Saudi Arabian energy investor-operator company

Midad Energy (Arabic: مداد للطاقة) is a Saudi energy investor‑operator headquartered in Riyadh, Saudi Arabia. The company operates across the oil and gas value chain, including exploration, development, production, and strategic energy investments. Midad Energy operates independently and is not affiliated with any holding group or larger corporate conglomerate.

== History ==
On March 4, 2024, Midad Energy signed an agreement with Sonatrach, Algeria’s national state-owned oil company, to evaluate and develop gas fields in Illizi Province in southeastern Algeria. The production-sharing model agreement aims to accelerate hydrocarbon development and increase Algeria's gas reserves through investments financed by Midad Energy.

In October 2025, Midad Energy signed a contract with Sonatrach valued at approximately $5.4 billion for oil and gas exploration and development in the Illizi Basin in southern Algeria, located approximately 100 kilometers south of the town of In Amenas near the Libyan border.

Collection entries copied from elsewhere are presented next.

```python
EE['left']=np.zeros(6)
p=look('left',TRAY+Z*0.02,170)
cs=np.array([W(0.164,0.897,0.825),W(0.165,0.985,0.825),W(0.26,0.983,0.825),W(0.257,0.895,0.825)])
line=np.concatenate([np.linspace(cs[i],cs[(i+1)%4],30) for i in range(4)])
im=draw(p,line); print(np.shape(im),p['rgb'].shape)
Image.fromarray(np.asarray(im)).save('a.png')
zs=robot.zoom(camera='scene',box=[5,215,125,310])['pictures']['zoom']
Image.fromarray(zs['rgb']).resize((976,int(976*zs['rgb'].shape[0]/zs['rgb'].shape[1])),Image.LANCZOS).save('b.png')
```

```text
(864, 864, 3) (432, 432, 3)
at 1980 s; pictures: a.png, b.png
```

Approximately $288 million of the investment was allocated to exploration activities. The agreement spans 30 years and targets production of approximately 933 million barrels of oil equivalent.

In December 2025, Midad Energy was among several companies, including ExxonMobil, Chevron, and The Carlyle Group, that submitted bids to acquire the Western-sanctioned international assets of Russian oil company Lukoil, Russia's second-largest oil producer. The assets were valued at approximately $22 billion and include oilfields, refineries, and thousands of fuel stations outside Russia.

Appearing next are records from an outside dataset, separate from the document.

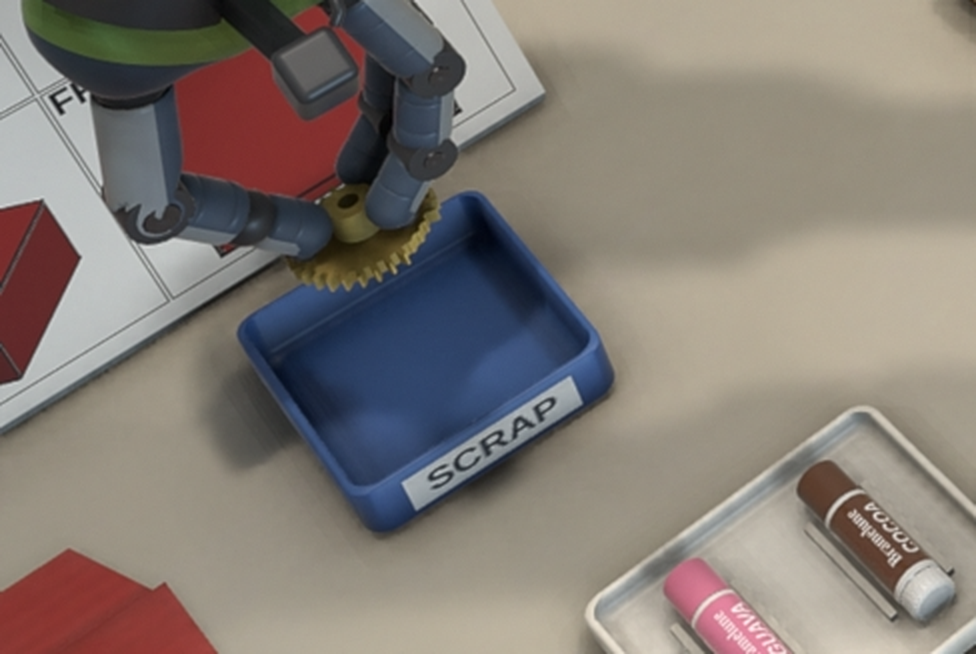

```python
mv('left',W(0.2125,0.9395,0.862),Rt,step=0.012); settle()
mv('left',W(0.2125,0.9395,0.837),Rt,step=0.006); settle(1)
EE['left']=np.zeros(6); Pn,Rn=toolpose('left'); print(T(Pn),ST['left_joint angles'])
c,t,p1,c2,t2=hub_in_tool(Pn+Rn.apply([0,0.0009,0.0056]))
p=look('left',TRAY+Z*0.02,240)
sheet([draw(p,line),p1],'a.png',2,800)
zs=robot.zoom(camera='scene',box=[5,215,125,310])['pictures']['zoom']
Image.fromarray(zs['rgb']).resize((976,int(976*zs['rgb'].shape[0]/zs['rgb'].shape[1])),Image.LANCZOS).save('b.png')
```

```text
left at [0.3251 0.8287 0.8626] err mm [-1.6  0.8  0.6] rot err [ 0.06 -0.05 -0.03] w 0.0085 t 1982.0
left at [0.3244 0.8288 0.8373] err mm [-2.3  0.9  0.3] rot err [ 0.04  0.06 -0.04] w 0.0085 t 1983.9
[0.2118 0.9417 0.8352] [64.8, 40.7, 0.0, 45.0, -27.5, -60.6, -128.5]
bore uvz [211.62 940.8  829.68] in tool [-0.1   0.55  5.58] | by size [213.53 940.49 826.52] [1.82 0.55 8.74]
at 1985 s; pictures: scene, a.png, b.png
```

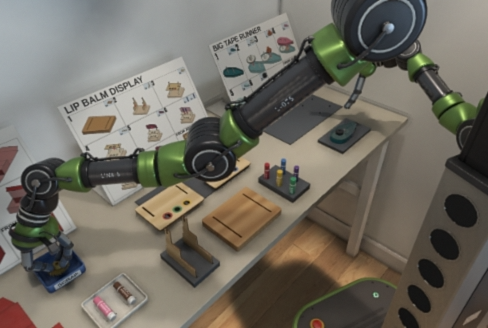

In February 2026, Midad Energy signed a preliminary agreement with Russian company Lukoil to acquire its international assets. The agreement includes a provision requiring the cash offer to be deposited into an escrow account pending necessary regulatory approvals, including approval from the United States Department of the Treasury, to complete the acquisition under the constraints imposed on Russian assets.

==Leadership==
The company is led by Abdulelah bin Mohammed Al‑Aiban, who serves as Chairman and Chief Executive Officer of Midad Energy.